また参加、およびスポンサー企業にも大手企業が相次いで名を連ねている。これらの企業はカンファレンスにて登壇、またはブースを設置する予定だ。

  • IBM
  • Coinbase
  • BitWise
  • Ripple
  • Nasdaq
  • MyEtherWallet
  • Canaan Creative
  • BitGo
  • Blockstack
  • Blockstream
  • Tron Foundation
  • Deloitte
  • AWS
  • Amazon
  •   
  • eBay

また大手通販サイトeBayは今回コンセンサスのスポンサーとなっており、事前に公開されているeBayの広告の文面から同企業も仮想通貨に係る新サービスを提供するのではないかと憶測が飛び交っている。具体的な情報は明らかとなっていないため、カンファレンス開催後に詳細が出る可能性があるだろう。

規制当局

さらに各国の規制機関も複数訪れる予定だ。

  • 欧州委員会
  • 日本金融庁
  • 仏AMF
  • 米SEC
  • BIS
  • 米財務省

業界の発展とICO人気の衰退および資金調達額の低下に伴い、今年のアジェンダと参加企業を見ると昨年と比較してプロジェクトより大手企業の参加が多い印象を受ける。

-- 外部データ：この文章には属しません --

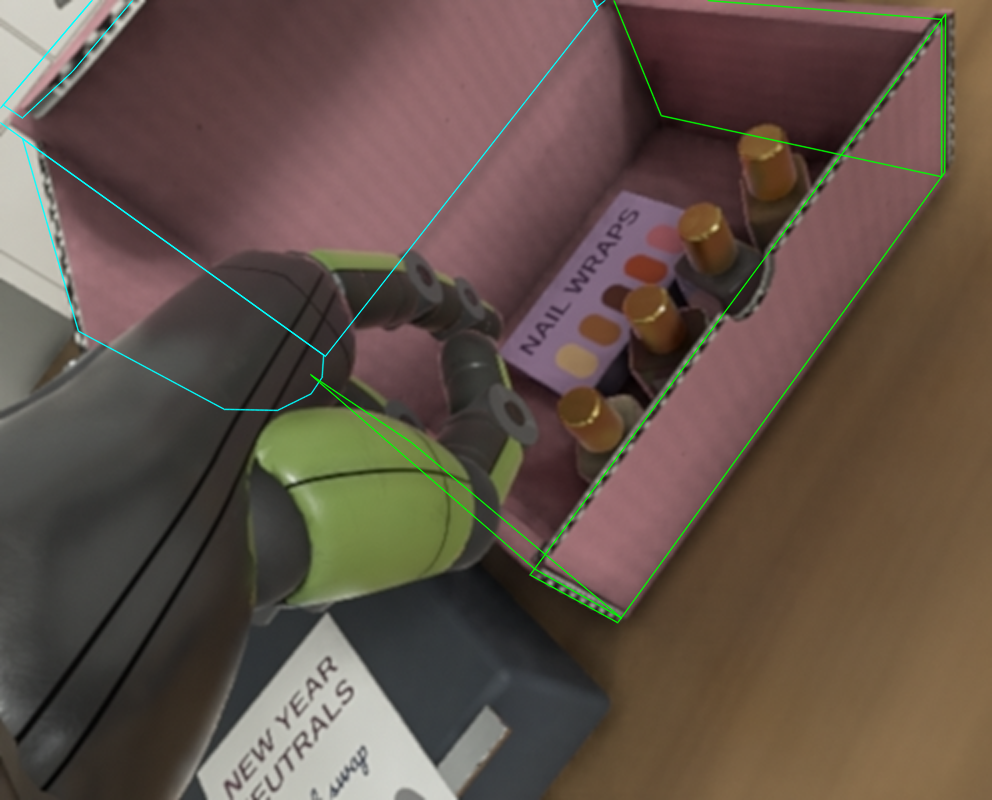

一方で、IBMやDeloitteなどといった有名企業が仮想通貨より基盤となるブロックチェーン技術を事業の一環とする流れが普及している傾向が見受けられており、実用ベースでの話が議題の中心になることが予想される。昨年はある意味で夢を語るICOプロジェクトが多かっただけに、下落相場を経てカンファレンスの傾向にも変化が見られてきていると言えるだろう。

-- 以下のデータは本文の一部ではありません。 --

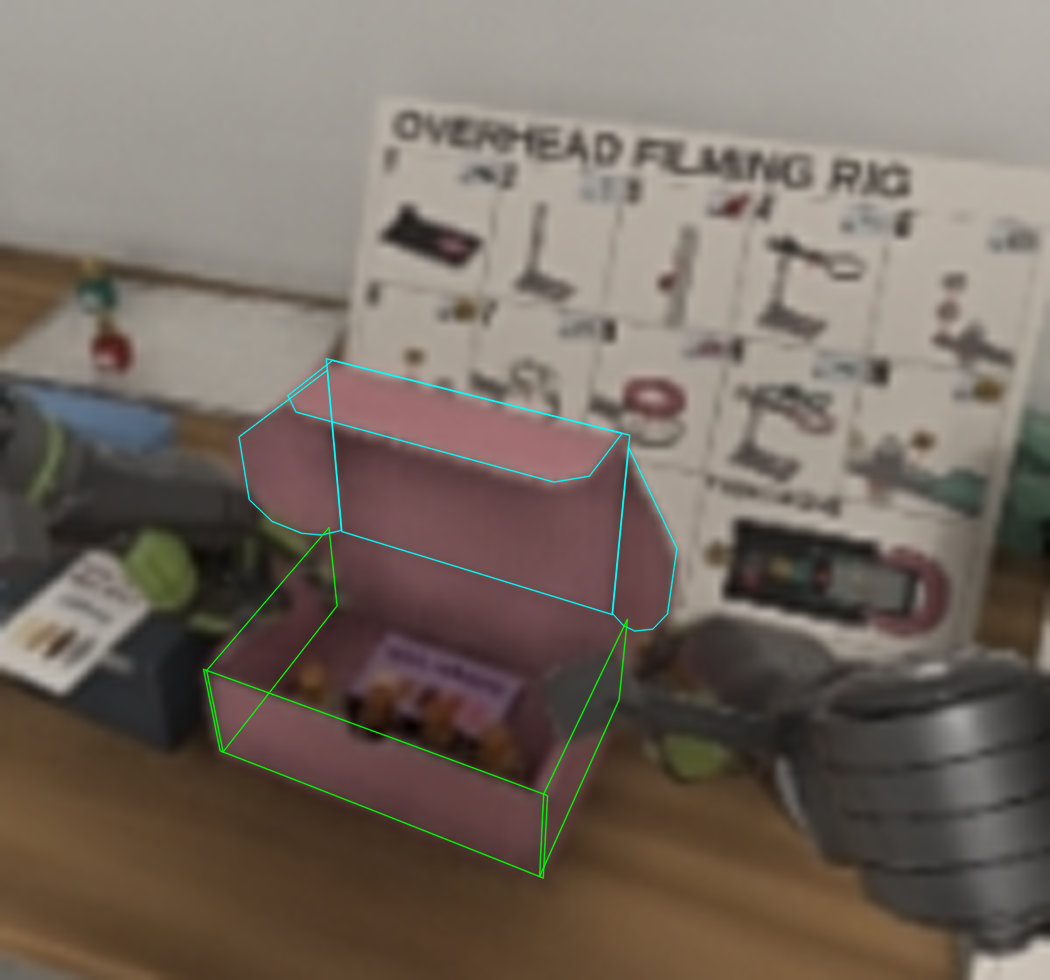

なお、今年は米SECや財務省に加え、フランスの金融市場庁(AMF)や欧州委員会からも代表者が参加する。いずれも仮想通貨やブロックチェーンの規制を担当している規制当局のトップから直接仮想通貨に対する見解や規制方針を聞く貴重なチャンスとなることが考えられる。

特にフランスでは自国の仮想通貨に対する規制の枠組みが正しいとして欧州各国に同様な体制を取ることを仏ル・メール財務大臣が豪語するなど、業界で注目の国だ。規制が大きく進んだ日本の金融庁と合わせて、各国の仮想通貨やブロックチェーンに対する姿勢や意見交換の場となることに期待したい。(国際的な銀行規制などに携わる「金融庁総務企画局企画課信用制度参事官室課長補佐」の高梨 佑太氏も登壇予定。)